Çalışma ve Sosyal Güvenlik Bakanı Vedat Bilgin ve Memur Sen önceki gün toplusözleşme görüşmelerinde anlaşmaya varılan iki yıl için toplam yüzde 26 artı enflasyon farkından oluşan zam oranlarını açıklamıştı. Bilgin konuşması sırasında soru işaretleri bırakan bir açıklama daha yapmış ve şunları söylemişti:

“Hizmet kolları düzeyinde hem genel sözleşme şartlarından yararlanma konusunda bir sendika enflasyonu var. Merdiven altı diyebileceğimiz yapılar var. Onların da önüne geçebilmek için yüzde 1 örgütlenme düzeyi olan sendikaların bundan istifade edebilmesini kararlaştırdık. Memur-Sen Konfederasyonumuzun seyyanen zam talebi vardı. Biz seyyanen zammı karşılama konusunda uzlaştığımız rakamları dikkate aldığımız zaman onun getireceği yükün artık bir sosyal uzlaşmadan çok, ekonomik bir soruna dönüşmemesi için bir başka öneride bulunduk.” 

ASKER, POLİS ALAMIYOR

Bilgin, bu öneriyi 135 TL olan toplusözleşme ikramiyesinin 400 TL’ye çıkarılması olarak açıklamış ve bu konuda uzlaşmaya vardıklarını söylemişti. Bakanın açıklamasından yüzde 1 şartının ne için getirildiği tam olarak anlaşılamasa da müzakereler sırasında bu konunun ikramiye için görüşüldüğü öğrenildi. Çalışma ve Sosyal Güvenlik Bakanlığı’nın Temmuz 2021 istatistiklerine göre sendikalaşma oranı yüzde 1’in altında olan 200’e yakın memur sendikası var. Bu sendikalarda binlerce memur örgütlü.

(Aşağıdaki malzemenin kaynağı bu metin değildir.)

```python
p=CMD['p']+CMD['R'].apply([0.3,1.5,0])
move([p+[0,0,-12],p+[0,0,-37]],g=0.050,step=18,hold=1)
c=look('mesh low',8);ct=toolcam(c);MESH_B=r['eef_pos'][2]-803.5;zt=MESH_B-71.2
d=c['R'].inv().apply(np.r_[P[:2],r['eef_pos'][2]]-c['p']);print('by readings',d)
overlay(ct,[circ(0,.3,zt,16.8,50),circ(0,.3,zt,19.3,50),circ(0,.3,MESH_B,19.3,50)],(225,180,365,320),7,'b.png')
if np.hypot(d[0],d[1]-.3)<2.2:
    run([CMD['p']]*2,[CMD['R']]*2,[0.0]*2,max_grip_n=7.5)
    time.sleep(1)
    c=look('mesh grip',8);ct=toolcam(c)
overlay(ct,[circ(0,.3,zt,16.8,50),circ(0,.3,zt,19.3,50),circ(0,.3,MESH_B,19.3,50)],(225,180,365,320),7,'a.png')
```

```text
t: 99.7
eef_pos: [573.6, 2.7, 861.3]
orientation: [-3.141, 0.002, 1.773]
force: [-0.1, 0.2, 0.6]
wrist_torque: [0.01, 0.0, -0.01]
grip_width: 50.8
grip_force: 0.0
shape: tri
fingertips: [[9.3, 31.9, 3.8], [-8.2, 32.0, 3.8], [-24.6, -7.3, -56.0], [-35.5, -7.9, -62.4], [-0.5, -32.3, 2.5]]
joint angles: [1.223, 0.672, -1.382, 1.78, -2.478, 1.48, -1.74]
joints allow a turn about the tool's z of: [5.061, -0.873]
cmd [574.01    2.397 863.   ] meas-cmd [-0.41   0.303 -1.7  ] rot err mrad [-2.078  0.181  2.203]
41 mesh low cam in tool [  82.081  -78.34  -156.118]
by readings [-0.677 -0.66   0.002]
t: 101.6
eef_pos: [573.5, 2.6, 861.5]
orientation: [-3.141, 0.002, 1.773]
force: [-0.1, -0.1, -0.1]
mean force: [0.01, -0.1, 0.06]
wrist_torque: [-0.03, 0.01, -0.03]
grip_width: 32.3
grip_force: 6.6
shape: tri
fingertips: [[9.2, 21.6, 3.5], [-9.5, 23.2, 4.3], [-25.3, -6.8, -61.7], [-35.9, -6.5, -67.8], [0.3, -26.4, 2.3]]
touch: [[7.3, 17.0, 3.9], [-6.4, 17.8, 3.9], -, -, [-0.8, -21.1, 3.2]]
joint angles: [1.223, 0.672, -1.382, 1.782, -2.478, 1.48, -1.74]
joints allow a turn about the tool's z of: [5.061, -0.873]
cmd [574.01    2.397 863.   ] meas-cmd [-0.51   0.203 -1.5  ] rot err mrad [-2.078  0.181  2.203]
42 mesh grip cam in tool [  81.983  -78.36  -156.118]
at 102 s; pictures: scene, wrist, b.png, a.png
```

İkramiyedeki artıştan yararlanabilmek için “yüzde 1” şartı getirilmesi nedeniyle binlerce memur 400 TL’lik toplusözleşme ikramiyesini alamayacak. Bakanlığa göre toplam memur sayısı 2 milyon 658 bin 555. Toplam sendikalı memur sayısı ise 1 milyon 718 bin 984. Bunların dışında yasa ile sendika üyesi olmaları yasaklanan binlerce memur var. Örneğin asker ve polisler sendika üyesi olamıyor.  

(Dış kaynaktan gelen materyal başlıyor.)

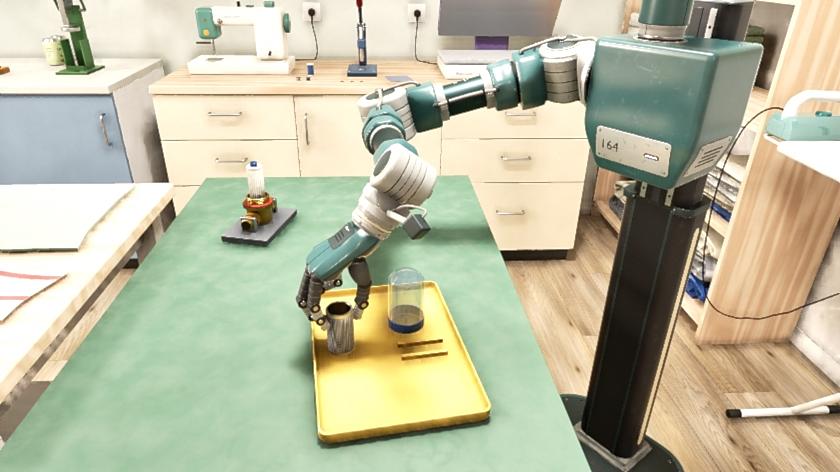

Birleşik Kamu-İş’e bağlı Büro-İş Sendikası Genel Başkanı Alay Hamzaçebi, bakanın kendileri için kullandığı “merdiven altı” ifadesinin “facia” olduğunu söyledi. Bakanı bu “rencide edici” ifadesi nedeniyle şiddetle kınadıklarını belirterek ikramiye ayrımının ise anayasaya aykırı olduğunu kaydetti.

KİM NE DEDİ?

MEMUR-SEN MUTLU KESK İŞ BIRAKACAK

Toplusözleşmeyi yalnızca imzayı atan Memur-Sen olumlu buldu. Diğer konfederasyonlar anlaşmayı eleştirdi. Değerlendirmeler şöyle:

- Memur-Sen: Bütçeden hakkımızı, refahtan payımızı aldık. Maaş ve ücretlerde yüzde 26’lık bir artış sağladık. İdari hizmet sözleşmeli sendikalı en düşük memur maaşını yüzde 37 yükselttik. 

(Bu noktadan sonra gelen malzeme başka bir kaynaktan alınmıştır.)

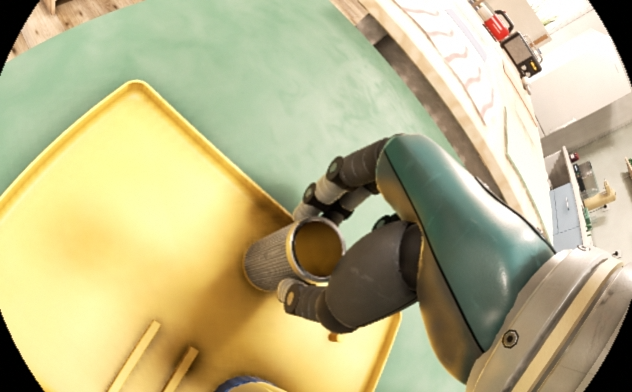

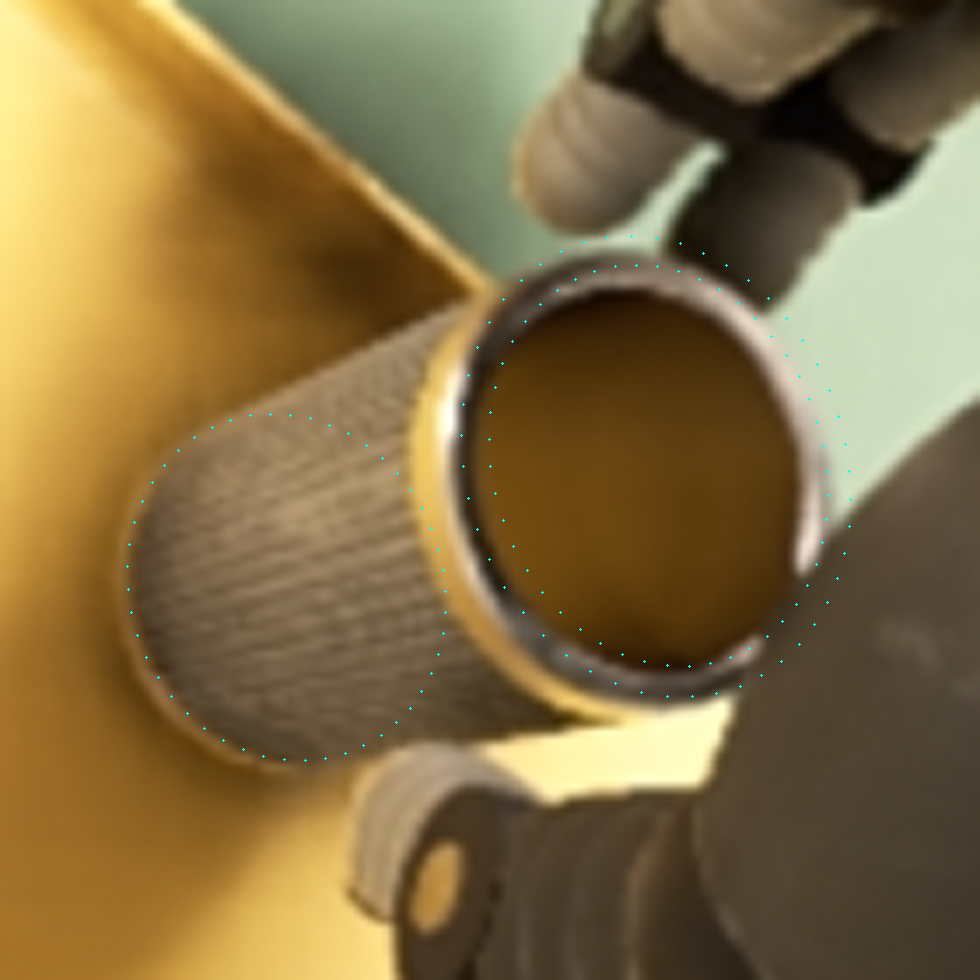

- Türkiye Kamu-Sen: Geçmiş dönemlere kıyasla daha fazla kazanım elde edilmiş olsa da özellikle refah payı ve seyyanen zam başta olmak üzere kırmızı çizgi olarak gördüğümüz ekonomik taleplerimizi karşılamaktan uzak kalan bu toplusözleşmenin yetersiz olduğunu düşünmekteyiz. 

- KESK: Kapalı kapılar ardında yapılan görüşmelerin ürünü mutabakatın adı “ölümü gösterip sıtmaya razı etme mutabakatıdır.” 2 yıl için toplamda yüzde 67.2 maaş artışı teklif eden ‘yetkili’ konfederasyon toplamda yüzde 26 oranına imza atmıştır. Tüm kamu emekçilerini üretimden gelen gücümüzü kullanmaya, 27 Ağustos 2021 Cuma günü bir günlük “hizmet üretmeme” eylemine katılmaya çağırıyoruz.

- Birleşik Kamu-İş: Emekçiler açlığa ve sefalete mahkûm edildi. Şiddetle reddediyoruz. AKP, bu zam oranlarıyla alay etmiştir. Memur-Sen yine AKP’nin çıkarlarını gözetmiştir. Kamu emekçilerine yüzdelik dilimlerle ücretli kölelik koşulları dayatıldı. 

- BASK: Sözleşmedeki hükümleri yargıya taşıyacağımızı, başta ILO olmak üzere uluslararası kuruluşlar nezdinde girişimde bulunacağımızı ilan ediyoruz.